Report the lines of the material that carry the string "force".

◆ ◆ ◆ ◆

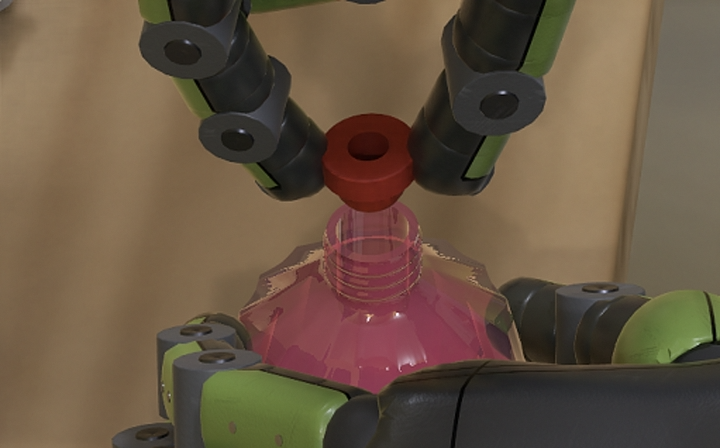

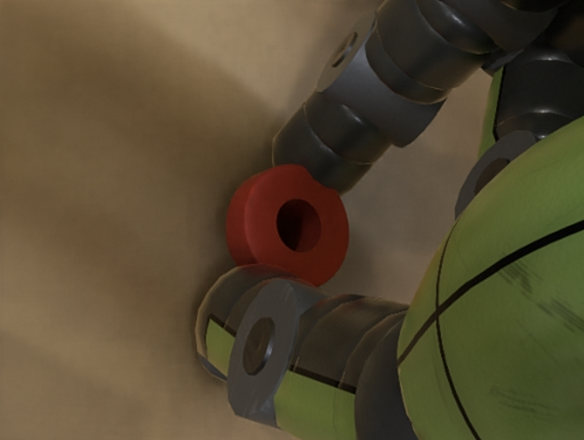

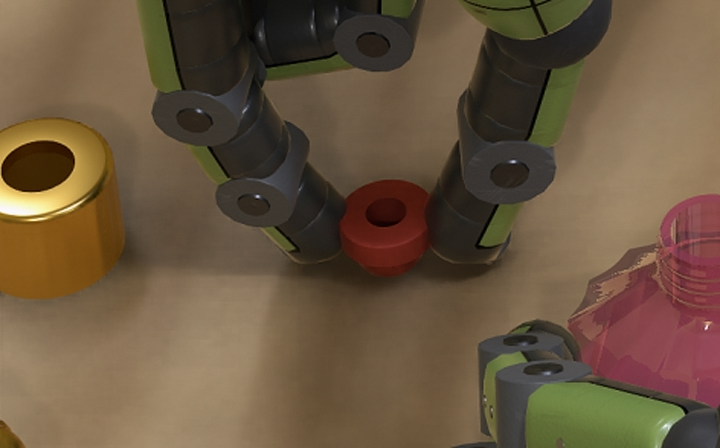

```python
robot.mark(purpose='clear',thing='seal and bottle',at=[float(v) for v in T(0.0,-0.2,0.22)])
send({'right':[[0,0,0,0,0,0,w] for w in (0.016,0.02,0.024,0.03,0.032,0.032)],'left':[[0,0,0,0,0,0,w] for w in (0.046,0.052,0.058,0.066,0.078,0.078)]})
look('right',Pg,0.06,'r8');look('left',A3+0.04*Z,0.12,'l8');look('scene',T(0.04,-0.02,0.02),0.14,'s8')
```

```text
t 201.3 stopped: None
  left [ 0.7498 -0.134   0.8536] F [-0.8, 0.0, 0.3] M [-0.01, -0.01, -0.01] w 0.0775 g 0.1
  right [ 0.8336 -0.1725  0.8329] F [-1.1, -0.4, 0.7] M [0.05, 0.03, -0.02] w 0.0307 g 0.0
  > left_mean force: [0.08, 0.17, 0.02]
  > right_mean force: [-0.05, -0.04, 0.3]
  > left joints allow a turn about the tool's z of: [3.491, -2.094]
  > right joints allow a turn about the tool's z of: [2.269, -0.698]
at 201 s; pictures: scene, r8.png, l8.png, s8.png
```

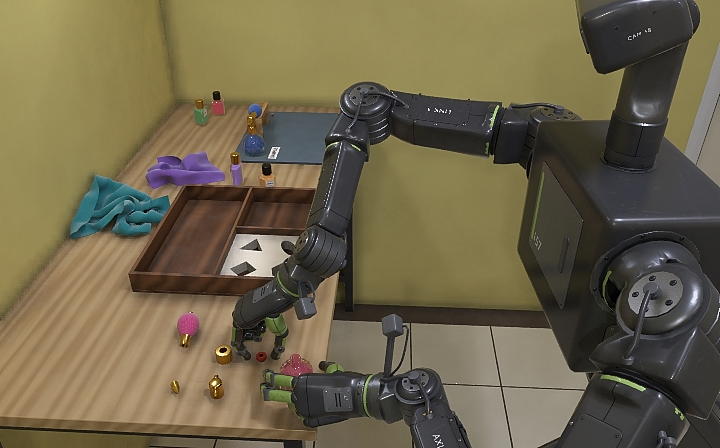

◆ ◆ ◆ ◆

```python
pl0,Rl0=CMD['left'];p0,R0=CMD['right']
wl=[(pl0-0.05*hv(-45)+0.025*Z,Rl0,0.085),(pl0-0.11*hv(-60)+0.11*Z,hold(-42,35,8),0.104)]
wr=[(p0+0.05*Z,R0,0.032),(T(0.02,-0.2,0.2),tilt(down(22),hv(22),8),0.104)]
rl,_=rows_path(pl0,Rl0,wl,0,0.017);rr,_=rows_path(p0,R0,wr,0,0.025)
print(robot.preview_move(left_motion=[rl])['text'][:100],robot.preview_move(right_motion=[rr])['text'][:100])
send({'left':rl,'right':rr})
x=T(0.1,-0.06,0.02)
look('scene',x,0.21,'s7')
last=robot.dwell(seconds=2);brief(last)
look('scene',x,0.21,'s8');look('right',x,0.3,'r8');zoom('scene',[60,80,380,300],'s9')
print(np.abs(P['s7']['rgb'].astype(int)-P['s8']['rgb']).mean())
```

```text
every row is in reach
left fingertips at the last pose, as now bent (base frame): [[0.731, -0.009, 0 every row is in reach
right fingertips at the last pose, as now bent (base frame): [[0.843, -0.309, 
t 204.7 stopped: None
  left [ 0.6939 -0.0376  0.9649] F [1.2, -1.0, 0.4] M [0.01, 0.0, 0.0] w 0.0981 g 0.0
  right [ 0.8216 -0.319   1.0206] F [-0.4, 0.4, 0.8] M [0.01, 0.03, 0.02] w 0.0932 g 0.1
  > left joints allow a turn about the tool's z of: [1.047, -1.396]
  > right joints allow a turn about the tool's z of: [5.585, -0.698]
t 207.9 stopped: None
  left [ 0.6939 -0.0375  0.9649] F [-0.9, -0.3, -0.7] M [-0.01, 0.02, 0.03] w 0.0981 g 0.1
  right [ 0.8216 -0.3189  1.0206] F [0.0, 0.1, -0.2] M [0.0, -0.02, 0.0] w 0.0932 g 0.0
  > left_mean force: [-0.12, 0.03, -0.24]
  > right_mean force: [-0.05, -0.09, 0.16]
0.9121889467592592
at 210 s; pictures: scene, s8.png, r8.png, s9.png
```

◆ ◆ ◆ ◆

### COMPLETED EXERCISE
  > left_mean force: [0.08, 0.17, 0.02]
  > right_mean force: [-0.05, -0.04, 0.3]
  > left_mean force: [-0.12, 0.03, -0.24]
  > right_mean force: [-0.05, -0.09, 0.16]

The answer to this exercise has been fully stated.